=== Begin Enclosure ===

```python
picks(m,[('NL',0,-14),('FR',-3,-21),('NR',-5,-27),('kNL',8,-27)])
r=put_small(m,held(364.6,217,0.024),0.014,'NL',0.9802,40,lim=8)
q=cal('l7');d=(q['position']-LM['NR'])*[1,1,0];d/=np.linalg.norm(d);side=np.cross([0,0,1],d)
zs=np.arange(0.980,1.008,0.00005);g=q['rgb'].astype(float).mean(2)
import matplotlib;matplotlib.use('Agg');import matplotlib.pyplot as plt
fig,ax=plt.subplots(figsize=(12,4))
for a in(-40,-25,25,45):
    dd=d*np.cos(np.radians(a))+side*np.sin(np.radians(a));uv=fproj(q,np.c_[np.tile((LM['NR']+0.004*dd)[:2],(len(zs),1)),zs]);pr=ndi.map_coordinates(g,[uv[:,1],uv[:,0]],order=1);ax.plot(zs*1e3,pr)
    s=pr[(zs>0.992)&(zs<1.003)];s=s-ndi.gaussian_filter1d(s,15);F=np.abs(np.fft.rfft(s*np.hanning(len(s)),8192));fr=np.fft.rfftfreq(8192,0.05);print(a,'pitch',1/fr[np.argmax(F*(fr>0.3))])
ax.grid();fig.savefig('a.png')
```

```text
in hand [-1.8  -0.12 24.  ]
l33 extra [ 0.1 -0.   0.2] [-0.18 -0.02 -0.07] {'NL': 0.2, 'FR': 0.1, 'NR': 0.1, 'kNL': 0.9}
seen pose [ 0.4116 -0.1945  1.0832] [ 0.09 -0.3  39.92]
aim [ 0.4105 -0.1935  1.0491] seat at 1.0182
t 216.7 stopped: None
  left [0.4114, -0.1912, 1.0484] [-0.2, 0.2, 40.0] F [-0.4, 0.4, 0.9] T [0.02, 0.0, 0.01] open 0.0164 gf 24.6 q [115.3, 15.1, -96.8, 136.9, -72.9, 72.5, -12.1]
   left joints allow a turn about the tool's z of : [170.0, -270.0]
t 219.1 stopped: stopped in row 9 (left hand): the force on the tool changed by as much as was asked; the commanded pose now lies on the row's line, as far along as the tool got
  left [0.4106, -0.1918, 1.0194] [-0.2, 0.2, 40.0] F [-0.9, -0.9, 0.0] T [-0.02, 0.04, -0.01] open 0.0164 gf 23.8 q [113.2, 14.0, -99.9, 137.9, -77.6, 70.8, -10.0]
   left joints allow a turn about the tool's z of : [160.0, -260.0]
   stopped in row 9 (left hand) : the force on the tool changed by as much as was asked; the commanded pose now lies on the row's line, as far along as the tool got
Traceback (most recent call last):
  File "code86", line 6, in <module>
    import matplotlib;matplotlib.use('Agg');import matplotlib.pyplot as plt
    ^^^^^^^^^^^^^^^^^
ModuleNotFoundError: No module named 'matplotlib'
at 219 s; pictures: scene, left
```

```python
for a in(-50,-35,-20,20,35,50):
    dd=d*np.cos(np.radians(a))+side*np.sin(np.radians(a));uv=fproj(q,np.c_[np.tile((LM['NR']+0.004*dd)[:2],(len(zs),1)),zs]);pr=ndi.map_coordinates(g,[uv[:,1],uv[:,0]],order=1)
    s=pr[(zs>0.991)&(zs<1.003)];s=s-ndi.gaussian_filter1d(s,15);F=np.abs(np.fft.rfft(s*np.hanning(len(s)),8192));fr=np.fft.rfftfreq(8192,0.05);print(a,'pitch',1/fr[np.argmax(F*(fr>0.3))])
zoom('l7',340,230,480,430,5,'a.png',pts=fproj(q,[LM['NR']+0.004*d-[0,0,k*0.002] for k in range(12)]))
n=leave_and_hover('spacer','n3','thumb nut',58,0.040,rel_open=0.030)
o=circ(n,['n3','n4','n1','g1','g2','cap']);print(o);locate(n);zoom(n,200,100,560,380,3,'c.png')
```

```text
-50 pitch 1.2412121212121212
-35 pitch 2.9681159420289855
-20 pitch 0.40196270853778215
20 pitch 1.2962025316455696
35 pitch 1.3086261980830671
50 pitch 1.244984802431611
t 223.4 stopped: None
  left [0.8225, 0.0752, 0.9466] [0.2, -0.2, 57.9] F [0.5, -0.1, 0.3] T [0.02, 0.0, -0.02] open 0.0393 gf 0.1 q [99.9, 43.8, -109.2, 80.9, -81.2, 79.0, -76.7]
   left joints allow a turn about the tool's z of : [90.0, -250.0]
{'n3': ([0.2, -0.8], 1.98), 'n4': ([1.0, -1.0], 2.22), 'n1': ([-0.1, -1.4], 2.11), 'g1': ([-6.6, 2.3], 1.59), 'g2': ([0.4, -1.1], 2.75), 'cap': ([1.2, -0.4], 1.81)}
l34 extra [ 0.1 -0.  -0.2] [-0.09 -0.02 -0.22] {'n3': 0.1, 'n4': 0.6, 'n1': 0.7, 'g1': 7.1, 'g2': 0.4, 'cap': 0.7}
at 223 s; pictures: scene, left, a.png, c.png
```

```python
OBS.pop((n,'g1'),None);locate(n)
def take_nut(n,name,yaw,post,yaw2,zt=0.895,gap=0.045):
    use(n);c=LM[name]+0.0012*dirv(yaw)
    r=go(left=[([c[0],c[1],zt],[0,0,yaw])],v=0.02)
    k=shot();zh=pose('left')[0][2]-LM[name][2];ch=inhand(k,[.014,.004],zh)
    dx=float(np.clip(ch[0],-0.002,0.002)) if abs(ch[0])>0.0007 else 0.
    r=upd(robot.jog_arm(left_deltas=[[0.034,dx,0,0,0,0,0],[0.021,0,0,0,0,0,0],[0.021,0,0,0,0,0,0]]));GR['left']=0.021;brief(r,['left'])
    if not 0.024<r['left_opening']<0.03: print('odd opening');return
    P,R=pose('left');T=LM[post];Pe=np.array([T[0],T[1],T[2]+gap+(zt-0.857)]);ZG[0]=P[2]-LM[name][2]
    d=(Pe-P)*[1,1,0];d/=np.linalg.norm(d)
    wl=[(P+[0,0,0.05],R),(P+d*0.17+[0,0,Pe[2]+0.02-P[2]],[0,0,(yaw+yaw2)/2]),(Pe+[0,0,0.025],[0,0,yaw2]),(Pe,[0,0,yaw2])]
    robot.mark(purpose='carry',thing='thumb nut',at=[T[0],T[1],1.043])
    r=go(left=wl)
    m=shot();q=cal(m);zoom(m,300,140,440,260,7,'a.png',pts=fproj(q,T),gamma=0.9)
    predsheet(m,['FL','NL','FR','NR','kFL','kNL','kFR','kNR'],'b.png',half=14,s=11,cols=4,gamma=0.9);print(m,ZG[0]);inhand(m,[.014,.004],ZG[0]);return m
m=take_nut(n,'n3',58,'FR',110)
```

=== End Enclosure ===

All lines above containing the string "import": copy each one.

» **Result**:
import matplotlib;matplotlib.use('Agg');import matplotlib.pyplot as plt
    import matplotlib;matplotlib.use('Agg');import matplotlib.pyplot as plt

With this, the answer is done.